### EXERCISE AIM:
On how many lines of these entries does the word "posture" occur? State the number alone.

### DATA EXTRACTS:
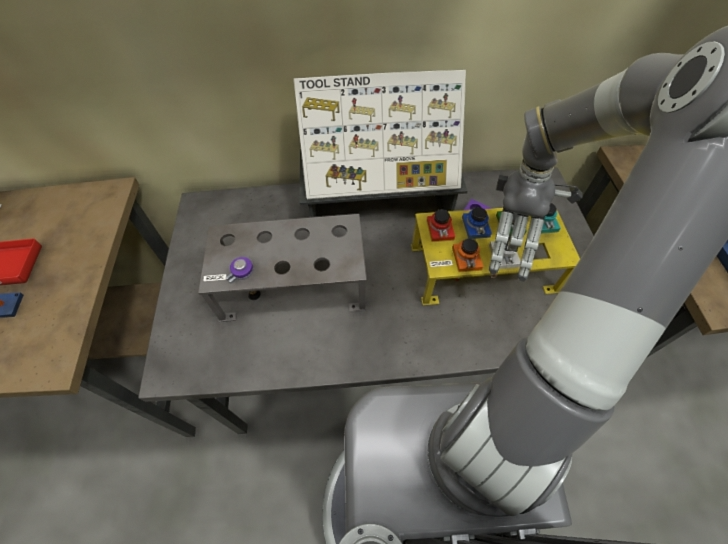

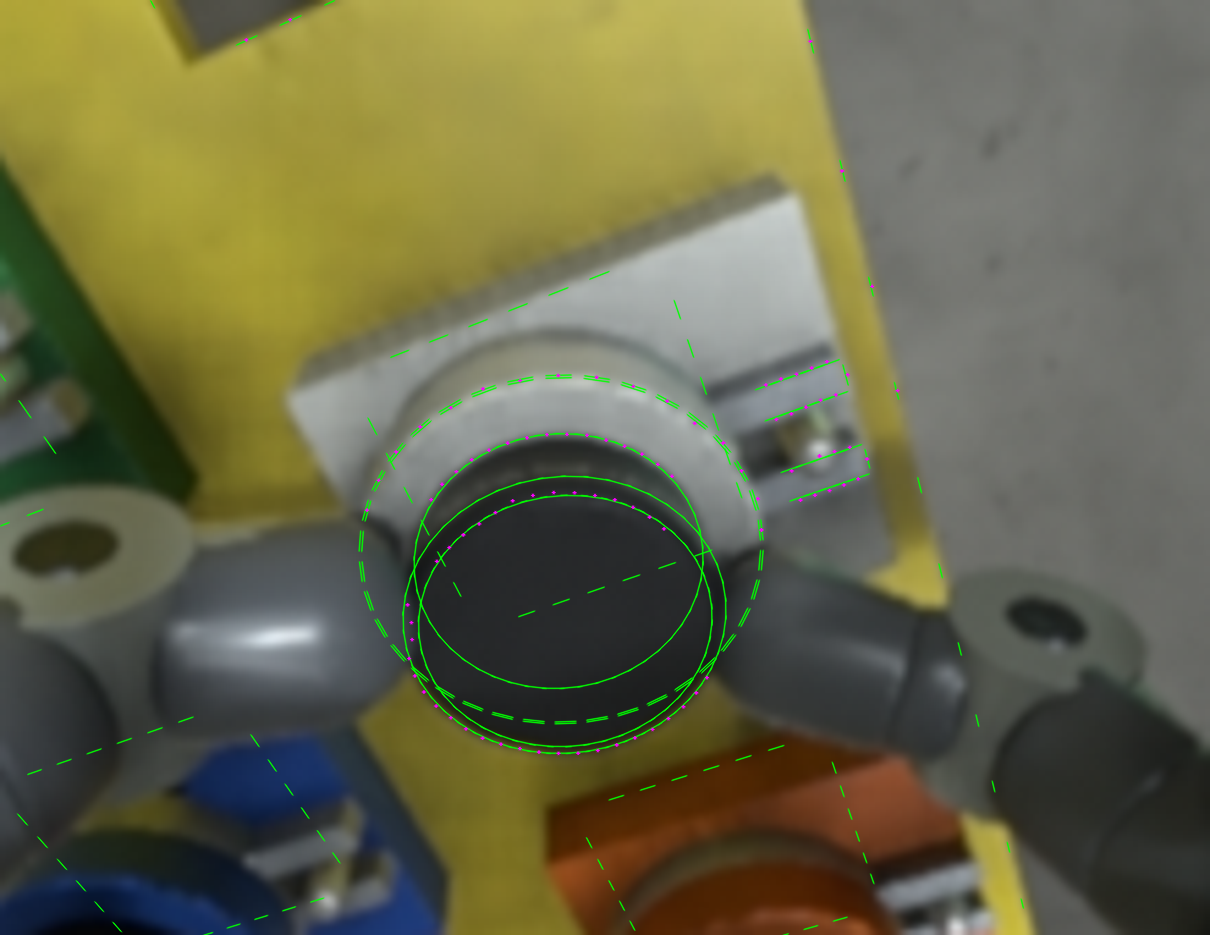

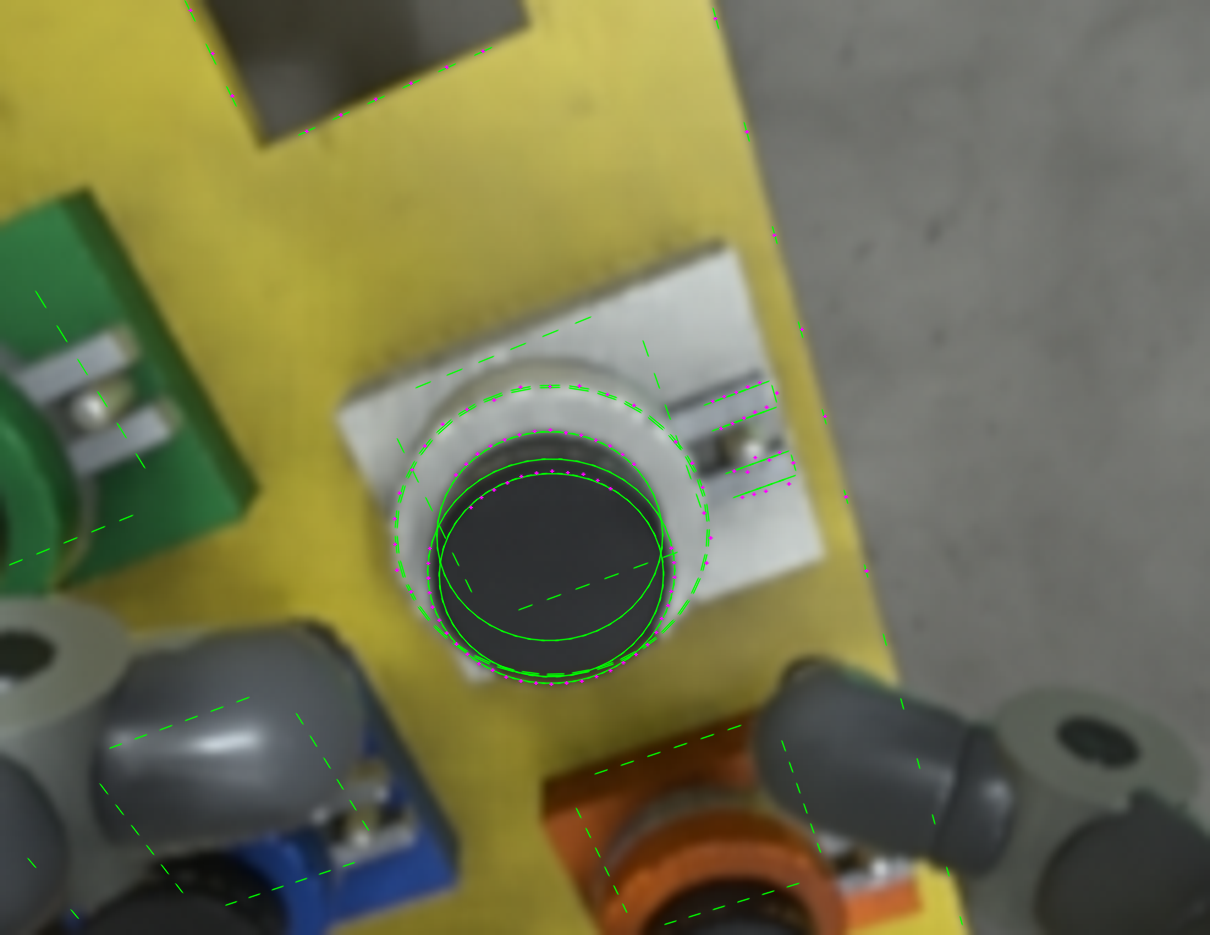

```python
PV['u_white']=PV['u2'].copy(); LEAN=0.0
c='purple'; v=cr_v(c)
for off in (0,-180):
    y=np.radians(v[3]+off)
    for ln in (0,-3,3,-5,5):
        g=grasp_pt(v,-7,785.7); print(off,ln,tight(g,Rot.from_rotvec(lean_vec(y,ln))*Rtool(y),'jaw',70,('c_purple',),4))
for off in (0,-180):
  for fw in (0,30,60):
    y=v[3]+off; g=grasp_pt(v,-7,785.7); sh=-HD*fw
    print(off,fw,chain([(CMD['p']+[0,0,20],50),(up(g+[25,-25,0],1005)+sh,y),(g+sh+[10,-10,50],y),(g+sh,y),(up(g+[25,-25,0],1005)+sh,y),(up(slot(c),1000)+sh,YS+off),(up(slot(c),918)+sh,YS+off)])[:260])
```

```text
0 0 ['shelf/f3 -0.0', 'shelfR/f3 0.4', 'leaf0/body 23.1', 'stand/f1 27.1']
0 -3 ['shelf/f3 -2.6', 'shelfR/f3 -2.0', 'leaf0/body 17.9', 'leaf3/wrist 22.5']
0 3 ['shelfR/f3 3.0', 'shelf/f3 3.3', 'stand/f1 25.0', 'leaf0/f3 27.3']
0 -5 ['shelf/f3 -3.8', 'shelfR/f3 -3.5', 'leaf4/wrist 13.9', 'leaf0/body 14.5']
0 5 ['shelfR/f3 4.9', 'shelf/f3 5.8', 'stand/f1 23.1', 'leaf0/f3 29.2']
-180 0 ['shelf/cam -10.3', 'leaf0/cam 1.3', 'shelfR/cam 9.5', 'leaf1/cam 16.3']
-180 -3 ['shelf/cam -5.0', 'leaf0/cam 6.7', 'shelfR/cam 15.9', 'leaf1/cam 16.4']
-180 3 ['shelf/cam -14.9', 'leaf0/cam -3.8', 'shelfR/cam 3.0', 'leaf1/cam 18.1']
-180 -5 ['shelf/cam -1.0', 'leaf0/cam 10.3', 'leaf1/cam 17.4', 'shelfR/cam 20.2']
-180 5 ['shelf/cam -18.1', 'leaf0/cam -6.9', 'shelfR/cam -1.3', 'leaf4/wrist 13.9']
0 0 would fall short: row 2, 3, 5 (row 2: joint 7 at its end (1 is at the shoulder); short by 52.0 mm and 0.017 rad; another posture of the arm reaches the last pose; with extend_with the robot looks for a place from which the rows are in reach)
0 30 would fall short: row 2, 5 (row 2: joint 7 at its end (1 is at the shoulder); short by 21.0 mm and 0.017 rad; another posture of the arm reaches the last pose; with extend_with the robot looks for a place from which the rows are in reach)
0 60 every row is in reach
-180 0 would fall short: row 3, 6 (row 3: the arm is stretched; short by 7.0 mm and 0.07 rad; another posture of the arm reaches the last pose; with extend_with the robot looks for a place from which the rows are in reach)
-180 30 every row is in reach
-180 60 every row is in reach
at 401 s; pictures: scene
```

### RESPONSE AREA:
3